The Neoproterozoic–Cambrian record in Australia: A stable isotope study

Shallow intracratonic basins developed across a large area of the central part of the Australian craton during the Neoproterozoic and continued to accumulate marine sedimentary successions until well into the early Palaeozoic—a half billion year sedimentary record. Carbonate successions ranging in age from Neoproterozoic (Cryogenian) to ostensibly Early Ordovician have been sampled at eleven sites across four of the northernmost of these basins (Amadeus, Georgina, Wiso and Daly Basins). A total of 996 samples were then analyzed for stable carbon (δ13Ccarb) and oxygen (δ18Ocarb) isotopes to develop a regional secular stable carbon isotopic curve.
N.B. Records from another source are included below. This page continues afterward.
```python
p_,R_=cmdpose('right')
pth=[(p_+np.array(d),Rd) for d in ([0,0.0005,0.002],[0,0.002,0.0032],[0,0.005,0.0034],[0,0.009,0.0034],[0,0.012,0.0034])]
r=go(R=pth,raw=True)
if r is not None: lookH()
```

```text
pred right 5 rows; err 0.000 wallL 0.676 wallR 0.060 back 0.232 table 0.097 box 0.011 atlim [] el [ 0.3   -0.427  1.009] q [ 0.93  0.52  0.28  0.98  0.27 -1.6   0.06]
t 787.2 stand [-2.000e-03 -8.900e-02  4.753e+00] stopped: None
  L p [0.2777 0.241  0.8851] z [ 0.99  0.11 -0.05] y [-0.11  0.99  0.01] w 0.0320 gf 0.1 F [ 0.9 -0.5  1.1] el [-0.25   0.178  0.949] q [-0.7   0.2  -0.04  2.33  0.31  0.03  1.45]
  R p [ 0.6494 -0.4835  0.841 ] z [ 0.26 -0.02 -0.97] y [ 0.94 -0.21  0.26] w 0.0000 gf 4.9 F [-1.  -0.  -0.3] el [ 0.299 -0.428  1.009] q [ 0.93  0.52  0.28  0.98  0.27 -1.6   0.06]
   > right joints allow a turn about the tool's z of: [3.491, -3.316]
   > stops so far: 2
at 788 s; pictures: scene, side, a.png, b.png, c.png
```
The curve complements earlier work and provides an important framework for global correlation at a critical time in Earth history during which the biosphere and atmosphere were evolving rapidly. site in the Amadeus Basin, diagenesis proved to have significantly modified the isotopic composition of the carbonates and the data were eliminated. Analysis of the remaining samples suggests that they reflect the global secular stable carbon isotope curve and tie well with established palaeontological timescales. In particular, key isotopic excursions can be identified in the earliest part of the Neoproterozoic succession, notably the negative excursion following the Sturtian glaciation. In the early Palaeozoic record a major excursion during Ordian–early Templetonian (509–506 Ma) time can be identified across the region as can the so-called SPICE excursion which has been associated globally with the Steptoean Stage of Laurentia (497.5–495 Ma). A smaller late Templetonian–Floran (506–503 Ma) positive excursion has also been recognized. The stable carbon isotope record provides a strong regional correlation in both fossiliferous and unfossiliferous Neoproterozoic and early Palaeozoic successions and allows a global correlation to be established.